When Wadeline Jonathas decided to attend UMass Boston, former track and field coach Consandria Walker was shocked.
Jonathas was one of the best 400-meter runners in the nation. As a senior in 2016 at Doherty Memorial High in Worcester, she was the outdoor state runner-up and finished sixth at the New Balance National Outdoor Championships.
“Based on her times, it was very unusual for someone like her to have not gotten a scholarship or looked at other schools,” Walker said.
Jonathas ran many of her fastest times late in the season when many schools had already wrapped up recruiting for graduating seniors. She said UMass Lowell had interest but eventually backed off. UMass Boston ultimately made the most sense for her financially
In one of their first conversations, Walker asked Jonathas about her goals in track and field. The freshman replied, “I want to go to the Olympics.”
“I laughed at first, and I was like, ‘No seriously,” She said while laughing. “She was like, ‘No, I’m serious, I want to go to the Olympics.”
Walker laughed because typically athletes at the Division 3 level don’t go on to compete for Team USA, and while Jonathas was talented, the Olympics still seemed pretty far-fetched.
Almost five years later, Jonathas, 23, may have the last laugh.
Jonathas heads into the US Olympic Track Trials, which run through June 27 in Oregon, with the 10th fastest women’s 400-meter time in the country. Jonathas — who has already represented the United States at the World Championships in 2019 — is focusing on confidence and is as determined as she’s ever been.
Seven years ago, Jonathas didn’t even know what track and field was.
Then a high school sophomore, Jonathas, who moved from Haiti to Malden before later moving to Worcester, played on the women’s basketball team at Doherty High. One day, a coach approached her about joining the track team.
“I remember asking him, ‘Well, what is that?’ and he was like ‘Oh, it’s just running,” she said while laughing. “My only thing was I didn’t have running shoes, but he told me I could wear basketball shoes.”
She quickly ditched her basketball shoes for track spikes, and just four years later, she put on a spectacular performances.
As a UMass Boston sophomore, she led the Beacons to an indoor national championship by winning the 60, 200, 400, and long jump titles, scoring 40 points to single-handedly outscore the second-place team, Williams. To add to her dominant day, she broke her meet record in the 400-meters with a time of 54.26.
At the meet, an athlete from another school approached Jonathas and said, “Why haven’t you gone Division 1 yet? What are you scared of, losing?” The comment upset her.
“When he said that, it was a wakeup call for me because a lot of people must’ve been thinking that, but I didn’t know anything about other divisions,” she said.

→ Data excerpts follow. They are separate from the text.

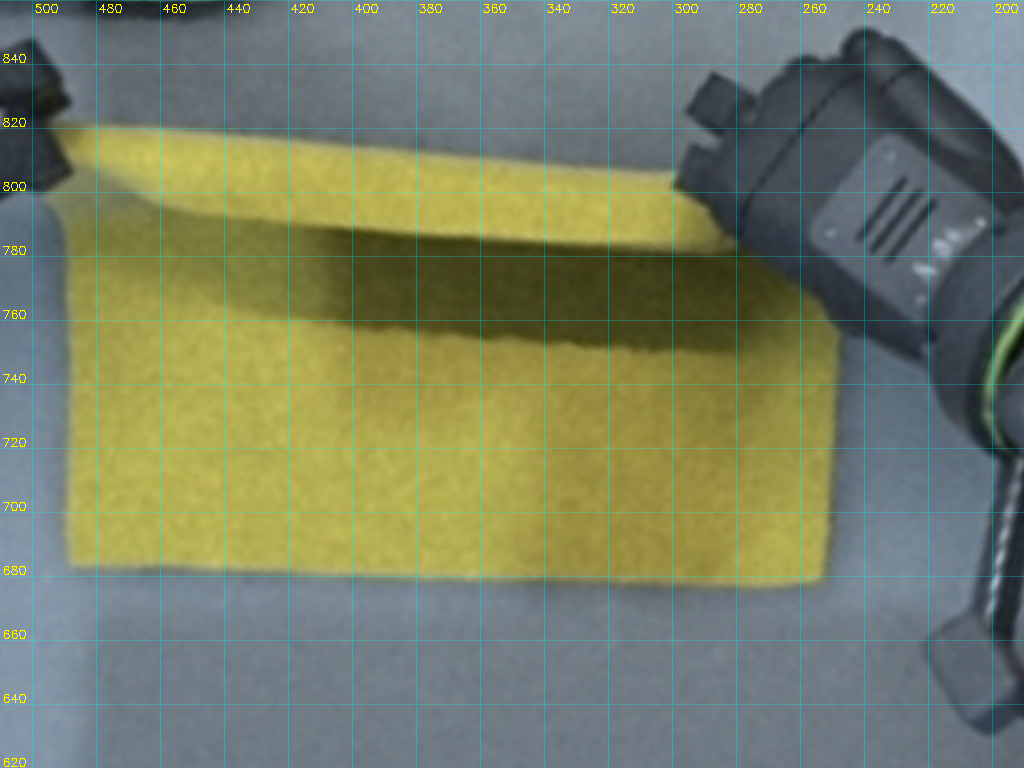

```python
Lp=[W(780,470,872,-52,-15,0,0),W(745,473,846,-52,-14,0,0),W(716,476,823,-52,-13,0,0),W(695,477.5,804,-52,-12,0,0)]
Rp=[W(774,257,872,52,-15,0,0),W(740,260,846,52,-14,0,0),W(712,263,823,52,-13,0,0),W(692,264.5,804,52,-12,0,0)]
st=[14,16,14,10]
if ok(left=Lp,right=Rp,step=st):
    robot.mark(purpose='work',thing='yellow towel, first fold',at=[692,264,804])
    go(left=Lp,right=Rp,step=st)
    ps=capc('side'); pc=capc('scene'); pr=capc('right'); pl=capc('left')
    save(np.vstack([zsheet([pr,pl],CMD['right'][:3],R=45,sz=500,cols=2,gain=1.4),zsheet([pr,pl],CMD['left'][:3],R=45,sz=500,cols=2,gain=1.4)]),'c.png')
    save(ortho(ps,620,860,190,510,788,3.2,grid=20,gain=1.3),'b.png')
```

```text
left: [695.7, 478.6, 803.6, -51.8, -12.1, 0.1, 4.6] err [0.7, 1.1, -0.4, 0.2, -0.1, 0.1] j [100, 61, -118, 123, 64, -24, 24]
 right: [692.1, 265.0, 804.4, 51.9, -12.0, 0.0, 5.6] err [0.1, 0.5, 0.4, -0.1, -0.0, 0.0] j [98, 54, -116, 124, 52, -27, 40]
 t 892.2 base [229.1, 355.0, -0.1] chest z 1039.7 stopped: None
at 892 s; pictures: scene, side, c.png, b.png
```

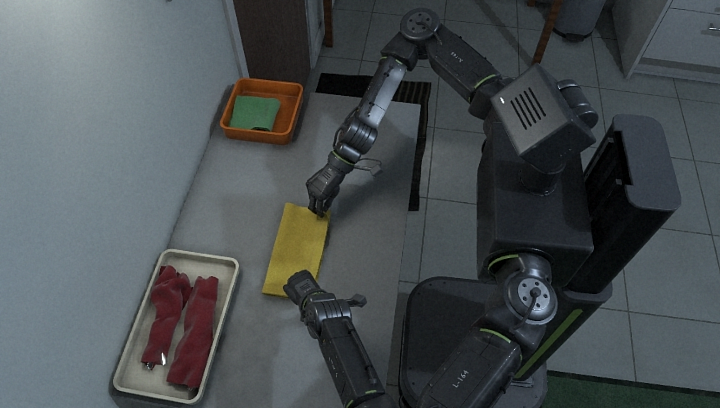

Jonathas led UMass Boston to another national championship in the outdoor season, then transferred to Division 1 South Carolina. When she began competing at South Carolina, she ran faster than she’d ever run, but also lost more than she’d ever lost. Nevertheless, the experience taught her a lot.
“Running fast is one thing, but running fast and getting beaten is another thing. It humbles you,” she said.
Jonathas said the transition to South Carolina was challenging at times, but she made it look seamless. At the 2019 NCAA Outdoor National Championships, the junior won the 400-meter national title, finishing in 50.60. Later that day, she helped South Carolina’s 4x400 relay team win gold.
A month later, she finished third at the USATF Outdoor Championships, earning her a spot on Team USA at the World Championships. At the World Championships, she smashed her personal best, running 49.60 in the 400 to finish fourth in the world. Jonathas then ran the anchor leg for Team USA’s gold-medal 4x400 relay.
“I was happy with the time that I ran, but I was frustrated that I didn’t medal. So that made me hungry for more. I wanted to be on that podium,” she said.
Jonathas is using that hunger as motivation to make the Olympic games, which take place this summer in Tokyo from July 23 to Aug. 8. To make the team, athletes have to finish in the top three at the Olympic trials.
“I want to make the team really bad. If I have to crawl, if I have to dive, whatever I have to do, I will do it to get top three,” she said.
Jonathas’s training has become increasingly challenging, and she described it as “hell.” Her training partner is Aaron Anderson, a volunteer coach at South Carolina, and he said Jonathas’s drive makes her special.
“When you see athletes with her dedication, her professionalism, who want it so bad, it’s hard to not get on board,” Anderson said. “Her track I.Q. is off the charts. You really have to bring your ‘A’ game every day. She’s a smart athlete, she asks great questions, and it’s a pleasure to work with her every day.”
Jonathas said her biggest focus heading into the Olympic trials is confidence.
“Nothing beats confidence. If you’re not confident, I don’t care how prepared you are; you aren’t going to make it out there,” she said. “Confidence is one thing I am looking to master, and it’s tougher than it looks. You know we all look very confident, but deep down, everybody’s scared. I want to be fearless.”